No entanto, paixões não pagam despesas e, num bom enredo, nada acontece ao acaso. Ao deparar-se com Leanne, na linha de metro de Piccadilly, nem imagina que está a poucos passos de explorar um mundo novo e ganancioso. A elegante Judith, protegida pelo envolvimento de um mundo de negócios socialmente atraente, deixa-se seduzir pelo dinheiro fácil que obtém como acompanhante no Gstaad Club “às quintas e sextas-feiras à noite”. A sua única função é fazer companhia aos homens que a escolhem, deixando-os pagar todas as bebidas que estão dispostos a oferecer: é desta forma que vê a sua conta bancária a subir. E é a partir do momento em que viaja com um dos seus melhores clientes e com a sua amiga Leanne que tudo começa a desmoronar-se à sua volta.
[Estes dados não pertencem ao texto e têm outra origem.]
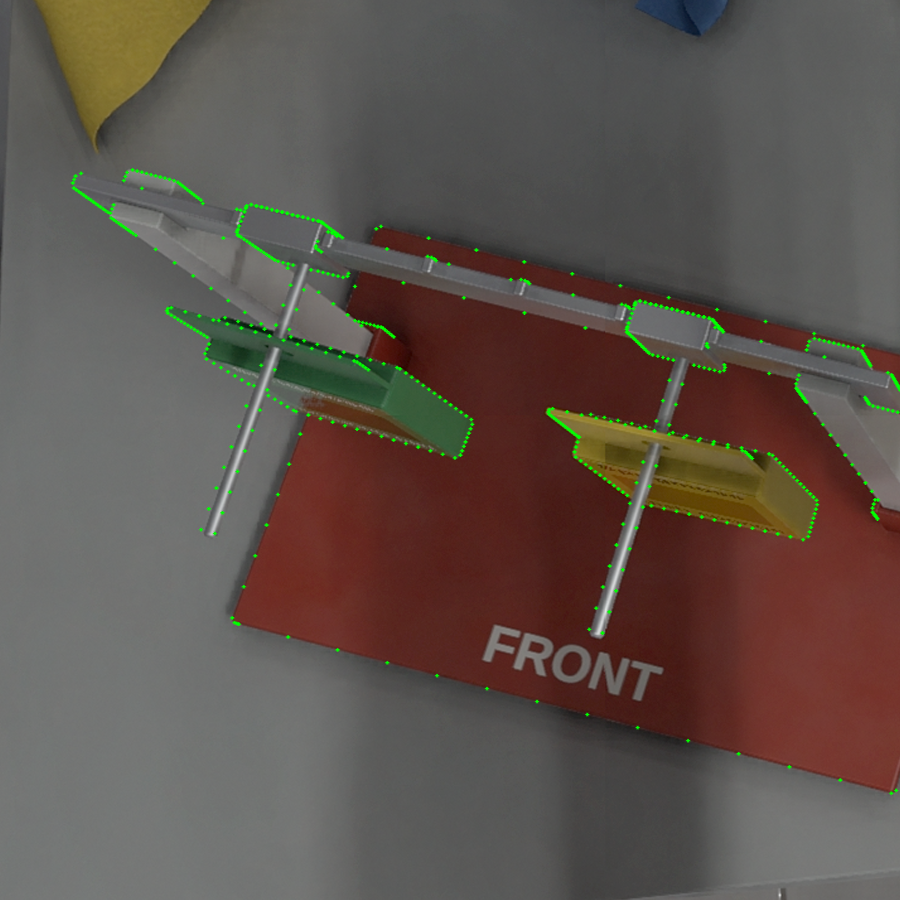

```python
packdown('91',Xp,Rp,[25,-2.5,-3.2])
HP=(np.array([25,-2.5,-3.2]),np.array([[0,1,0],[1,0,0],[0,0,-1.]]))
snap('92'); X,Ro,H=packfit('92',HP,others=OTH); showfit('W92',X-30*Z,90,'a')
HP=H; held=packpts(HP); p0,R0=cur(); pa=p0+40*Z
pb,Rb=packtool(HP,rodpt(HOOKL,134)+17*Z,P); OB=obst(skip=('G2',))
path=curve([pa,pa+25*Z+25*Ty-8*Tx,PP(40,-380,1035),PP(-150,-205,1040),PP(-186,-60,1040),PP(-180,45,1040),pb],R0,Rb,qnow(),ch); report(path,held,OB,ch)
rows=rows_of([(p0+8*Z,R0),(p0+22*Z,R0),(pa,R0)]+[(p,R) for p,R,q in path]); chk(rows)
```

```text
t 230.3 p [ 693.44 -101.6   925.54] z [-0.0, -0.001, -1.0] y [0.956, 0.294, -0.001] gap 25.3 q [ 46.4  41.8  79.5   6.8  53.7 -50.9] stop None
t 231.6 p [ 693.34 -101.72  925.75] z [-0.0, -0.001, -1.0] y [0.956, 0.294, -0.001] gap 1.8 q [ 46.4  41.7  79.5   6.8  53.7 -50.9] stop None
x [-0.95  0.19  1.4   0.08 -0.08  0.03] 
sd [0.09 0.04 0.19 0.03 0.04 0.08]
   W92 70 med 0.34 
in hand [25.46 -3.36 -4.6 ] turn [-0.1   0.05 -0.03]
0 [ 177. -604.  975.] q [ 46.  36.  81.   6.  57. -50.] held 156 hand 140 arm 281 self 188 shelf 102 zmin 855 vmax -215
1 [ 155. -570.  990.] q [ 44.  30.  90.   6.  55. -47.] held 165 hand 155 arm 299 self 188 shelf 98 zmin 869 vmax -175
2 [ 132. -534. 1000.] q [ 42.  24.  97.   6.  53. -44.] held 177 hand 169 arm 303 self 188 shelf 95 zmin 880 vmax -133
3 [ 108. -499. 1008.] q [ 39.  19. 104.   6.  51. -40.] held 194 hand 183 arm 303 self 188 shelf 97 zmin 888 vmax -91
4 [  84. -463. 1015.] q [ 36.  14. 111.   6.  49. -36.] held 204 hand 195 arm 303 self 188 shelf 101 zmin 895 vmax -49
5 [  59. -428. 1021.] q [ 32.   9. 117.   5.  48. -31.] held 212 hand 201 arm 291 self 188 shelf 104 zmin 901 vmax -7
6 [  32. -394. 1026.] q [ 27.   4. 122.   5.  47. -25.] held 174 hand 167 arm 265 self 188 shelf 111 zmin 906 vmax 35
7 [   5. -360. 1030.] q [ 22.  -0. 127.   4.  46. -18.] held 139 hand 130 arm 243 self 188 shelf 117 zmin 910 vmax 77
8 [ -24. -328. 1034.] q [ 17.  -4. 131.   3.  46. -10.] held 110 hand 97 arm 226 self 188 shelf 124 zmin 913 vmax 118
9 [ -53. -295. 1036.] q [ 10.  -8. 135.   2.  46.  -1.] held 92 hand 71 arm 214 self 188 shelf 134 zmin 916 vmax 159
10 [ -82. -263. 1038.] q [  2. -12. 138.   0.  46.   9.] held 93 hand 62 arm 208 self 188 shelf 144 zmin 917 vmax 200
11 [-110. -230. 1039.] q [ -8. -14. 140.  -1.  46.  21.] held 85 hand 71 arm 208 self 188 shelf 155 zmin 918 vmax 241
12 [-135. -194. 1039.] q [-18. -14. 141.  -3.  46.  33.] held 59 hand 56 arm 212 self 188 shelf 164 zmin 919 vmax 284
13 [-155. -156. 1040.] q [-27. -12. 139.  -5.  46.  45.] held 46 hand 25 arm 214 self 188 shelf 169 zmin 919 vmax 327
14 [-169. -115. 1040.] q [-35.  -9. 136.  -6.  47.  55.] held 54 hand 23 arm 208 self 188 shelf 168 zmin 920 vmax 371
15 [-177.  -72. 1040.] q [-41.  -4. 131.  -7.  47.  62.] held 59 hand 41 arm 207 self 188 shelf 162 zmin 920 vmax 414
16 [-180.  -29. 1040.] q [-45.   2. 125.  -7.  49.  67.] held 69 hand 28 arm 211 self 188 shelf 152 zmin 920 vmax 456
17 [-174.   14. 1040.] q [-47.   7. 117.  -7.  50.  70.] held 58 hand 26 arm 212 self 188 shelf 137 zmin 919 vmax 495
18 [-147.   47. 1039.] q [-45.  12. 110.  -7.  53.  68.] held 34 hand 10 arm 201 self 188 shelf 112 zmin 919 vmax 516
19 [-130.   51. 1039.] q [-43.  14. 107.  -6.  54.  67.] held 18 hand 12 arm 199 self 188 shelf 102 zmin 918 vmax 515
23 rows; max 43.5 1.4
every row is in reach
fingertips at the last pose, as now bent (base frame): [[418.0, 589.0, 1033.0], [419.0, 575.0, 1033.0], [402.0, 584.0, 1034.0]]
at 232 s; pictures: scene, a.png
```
Um ambiente de perversão acaba por dominar esta Maestra.
Em entrevista à Sábado, L. S. Hilton afirmou que seria a diversão o ingrediente para o interesse do público pelo seu livro. “É um livro divertido – em inglês temos uma expressão, tongue in cheek [a língua na bochecha; não é para levar a sério o que se está a dizer]. Quis fazer um livro em que as pessoas virassem as páginas ansiosas por chegarem ao fim”. O resultado é bem conseguido. O ingrediente de suspense, a cada novo esquema engendrado por Judith para triunfar no submundo das obras de arte, capta eficazmente a atenção. Associada ao erotismo, “Maestra” consegue chegar a despertar a atenção por ter uma personagem tão desequilibrada e radical: uma mulher viciada pela obtenção de sucesso, que passa por cima de quem tem de passar. Todos os ideais nobres e altruístas, associados ao mais puro dos heróis, está longe de ser prioridade para Judith.
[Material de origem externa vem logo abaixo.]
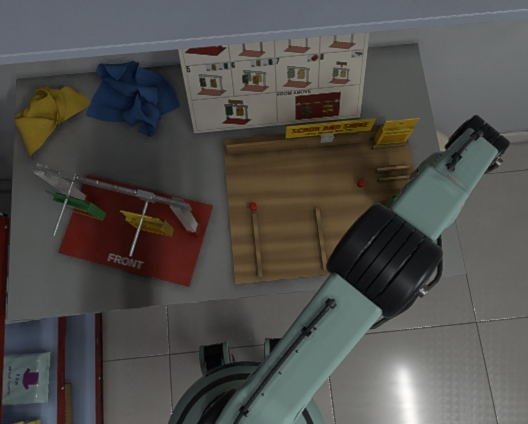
“Em teoria vivemos um tempo em que o sexo está liberalizado. Na verdade, acho que as mulheres são mais julgadas no seu comportamento sexual do que há uma geração. Acho que as mulheres ainda se autocensuram, se sentem envergonhadas sobre os seus apetites sexuais.” Judith Rashleigh é a forma de combate contra a autocensura feminina. Uma mulher com objectivos definidos, uma beleza apurada e sem preocupações com os pensamentos alheios. Envolvida num enredo de acção e aventura, exemplos deste tipo de heroína não faltam na história da literatura, mas há que saber aproveitar os quinze minutos de fama à mínima oportunidade. “Maestra” é uma promessa de sucesso, pelos ingredientes colocados ao longo da história, e é capaz de deturpar os mais nobres e puros corações.